Conversations are not promotional opportunities.
Try not to repeat yourself.
It’s condescending and it is really boring and we tend to do it a lot. Specially in work conversation or in conversations with children. We have a point to make so we just keep rephrasing it over and over. Don’t do that.
Stay cut of the weeds.
Frankly, people don’t care the years, names, dates all those details that you are struggling to come up with in your mind. They don’t care. What they care about is “you”. They care about what “you” are like. What “you” have in common with them. So, forget the details and leave them out.
I cannot tell you how many really important people have said that. Listening is perhaps -the number one most important skill that you can develop. Buddha said-
“If your mouth is open you are not learning.”
And Calvin Coolidge said-
“No man ever listened his way out of a job.”
Why do we not listen to each other? Because-
We would rather talk. What I am talking, I’m in control. I don’t have to hear anything I am not interested in. I am the center of attention. I can booster my own identity. But there is another reason we get destructed. The average person talks in about 225 words per minute. But we can listen to up to 500 words per minute. So, our minds are filling up those 275 words per minute. It takes effort and energy to actually pay attention to someone. But if you cannot do that you are not in a conversation. You are just 2 people shouting out barely related sentences at the same place. You have to listen to one another.
Steven Kuvy said it beautifully-
“Most of us do not listen with the intention of understanding; they listen with an intention to reply.”
So, to rephrase it – Very rare people actually listen to understand the content. And for the example of a great listener, was our president Bill Clinton.
In a social setting, we should talk about one subject as long as it is interesting to both parties involved. Keep it short and keep it sweet and then move on to the next chapter.

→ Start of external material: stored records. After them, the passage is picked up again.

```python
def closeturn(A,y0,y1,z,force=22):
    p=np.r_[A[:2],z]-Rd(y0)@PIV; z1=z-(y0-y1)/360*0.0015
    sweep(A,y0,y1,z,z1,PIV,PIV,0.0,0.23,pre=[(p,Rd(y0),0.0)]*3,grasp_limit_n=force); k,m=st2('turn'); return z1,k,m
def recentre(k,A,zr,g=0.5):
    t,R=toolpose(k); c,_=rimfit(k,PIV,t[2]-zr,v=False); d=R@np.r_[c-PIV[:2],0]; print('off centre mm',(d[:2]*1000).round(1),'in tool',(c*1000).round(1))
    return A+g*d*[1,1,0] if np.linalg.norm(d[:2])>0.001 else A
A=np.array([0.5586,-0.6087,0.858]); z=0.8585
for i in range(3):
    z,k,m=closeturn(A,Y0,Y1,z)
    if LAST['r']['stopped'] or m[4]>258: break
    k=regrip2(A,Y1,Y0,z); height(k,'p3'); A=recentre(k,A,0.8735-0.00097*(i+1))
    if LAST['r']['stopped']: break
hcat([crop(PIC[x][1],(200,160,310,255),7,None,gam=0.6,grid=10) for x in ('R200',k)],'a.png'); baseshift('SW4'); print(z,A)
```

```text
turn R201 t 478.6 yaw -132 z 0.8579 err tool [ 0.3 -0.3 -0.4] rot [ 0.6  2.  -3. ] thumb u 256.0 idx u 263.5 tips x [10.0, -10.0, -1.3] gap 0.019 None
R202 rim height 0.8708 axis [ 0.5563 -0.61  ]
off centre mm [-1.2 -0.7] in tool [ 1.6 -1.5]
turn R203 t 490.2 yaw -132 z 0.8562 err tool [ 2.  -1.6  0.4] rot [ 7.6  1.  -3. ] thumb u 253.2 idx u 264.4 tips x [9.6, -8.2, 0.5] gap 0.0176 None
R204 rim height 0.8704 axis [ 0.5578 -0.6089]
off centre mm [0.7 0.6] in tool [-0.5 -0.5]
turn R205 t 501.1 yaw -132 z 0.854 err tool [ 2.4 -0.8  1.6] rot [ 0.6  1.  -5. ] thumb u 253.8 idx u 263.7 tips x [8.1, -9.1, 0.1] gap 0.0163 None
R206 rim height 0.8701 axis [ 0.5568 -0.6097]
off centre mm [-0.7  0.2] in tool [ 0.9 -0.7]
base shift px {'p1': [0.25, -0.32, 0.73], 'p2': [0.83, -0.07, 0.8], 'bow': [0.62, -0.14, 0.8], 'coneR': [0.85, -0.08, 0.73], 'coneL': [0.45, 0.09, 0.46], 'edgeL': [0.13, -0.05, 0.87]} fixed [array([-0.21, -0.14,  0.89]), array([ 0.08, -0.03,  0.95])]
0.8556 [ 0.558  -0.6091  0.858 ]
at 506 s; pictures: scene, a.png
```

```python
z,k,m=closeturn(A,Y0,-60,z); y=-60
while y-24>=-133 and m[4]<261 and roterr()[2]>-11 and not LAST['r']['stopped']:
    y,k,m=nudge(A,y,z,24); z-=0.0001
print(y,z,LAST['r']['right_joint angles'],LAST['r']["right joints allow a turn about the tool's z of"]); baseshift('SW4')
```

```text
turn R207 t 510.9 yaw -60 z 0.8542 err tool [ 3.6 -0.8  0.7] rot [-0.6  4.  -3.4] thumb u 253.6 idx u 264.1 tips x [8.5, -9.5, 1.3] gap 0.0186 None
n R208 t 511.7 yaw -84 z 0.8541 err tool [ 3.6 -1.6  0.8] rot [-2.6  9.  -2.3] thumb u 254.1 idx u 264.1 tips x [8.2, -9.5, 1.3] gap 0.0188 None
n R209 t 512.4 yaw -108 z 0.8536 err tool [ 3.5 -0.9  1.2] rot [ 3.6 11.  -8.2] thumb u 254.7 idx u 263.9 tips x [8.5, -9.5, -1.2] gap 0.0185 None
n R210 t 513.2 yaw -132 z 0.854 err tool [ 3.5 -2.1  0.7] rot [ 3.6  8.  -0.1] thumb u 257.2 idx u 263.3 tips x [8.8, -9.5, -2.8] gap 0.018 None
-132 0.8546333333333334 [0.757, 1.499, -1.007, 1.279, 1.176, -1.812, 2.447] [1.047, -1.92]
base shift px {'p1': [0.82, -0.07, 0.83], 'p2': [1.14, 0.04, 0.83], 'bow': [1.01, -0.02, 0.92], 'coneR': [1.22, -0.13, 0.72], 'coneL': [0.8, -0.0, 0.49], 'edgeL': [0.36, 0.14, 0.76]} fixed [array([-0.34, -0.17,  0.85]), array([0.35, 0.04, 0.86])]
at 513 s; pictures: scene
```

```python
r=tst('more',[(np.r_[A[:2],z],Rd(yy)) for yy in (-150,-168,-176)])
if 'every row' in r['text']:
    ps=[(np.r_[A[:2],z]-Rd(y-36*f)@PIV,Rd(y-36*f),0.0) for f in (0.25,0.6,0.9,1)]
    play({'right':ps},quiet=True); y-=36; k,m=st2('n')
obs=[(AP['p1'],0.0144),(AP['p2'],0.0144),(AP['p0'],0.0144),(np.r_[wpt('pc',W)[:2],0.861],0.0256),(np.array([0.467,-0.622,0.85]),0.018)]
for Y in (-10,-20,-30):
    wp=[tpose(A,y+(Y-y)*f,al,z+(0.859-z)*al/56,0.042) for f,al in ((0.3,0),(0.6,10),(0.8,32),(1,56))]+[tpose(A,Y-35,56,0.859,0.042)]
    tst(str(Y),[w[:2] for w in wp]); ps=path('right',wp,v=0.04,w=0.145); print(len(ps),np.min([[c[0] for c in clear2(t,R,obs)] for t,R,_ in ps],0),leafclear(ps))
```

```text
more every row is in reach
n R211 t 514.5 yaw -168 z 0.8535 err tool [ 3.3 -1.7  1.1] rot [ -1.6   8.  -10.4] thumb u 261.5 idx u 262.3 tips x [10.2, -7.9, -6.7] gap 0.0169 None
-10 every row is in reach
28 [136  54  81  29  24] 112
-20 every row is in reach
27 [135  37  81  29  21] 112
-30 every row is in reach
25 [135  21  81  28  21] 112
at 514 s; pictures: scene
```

All of these point out to the same basic concept-
Be interested in other people.
My father loved to entertain many people at home. So, growing up, I saw many people coming over to talk to my father and listen to him talk and sing. As they would leave my mother would come with great excitement and ask us –
“Do you know who that was?” And she would tell us with great pride that he is the owner of this big multinational company, or she is the CEO of this shipping company or He is the most popular singer of the country. And I kind of grew up assuming everyone has some hidden amazing thing about them and honestly I think it makes me a better host. I keep my mouth shut as often as I possibly can when it comes to listening to the other person. I try to keep my mind open and I am always prepared to be amazed and I am never disappointed. You do the same thing Go out and talk to people listen to them and most importantly be prepared to be amazed.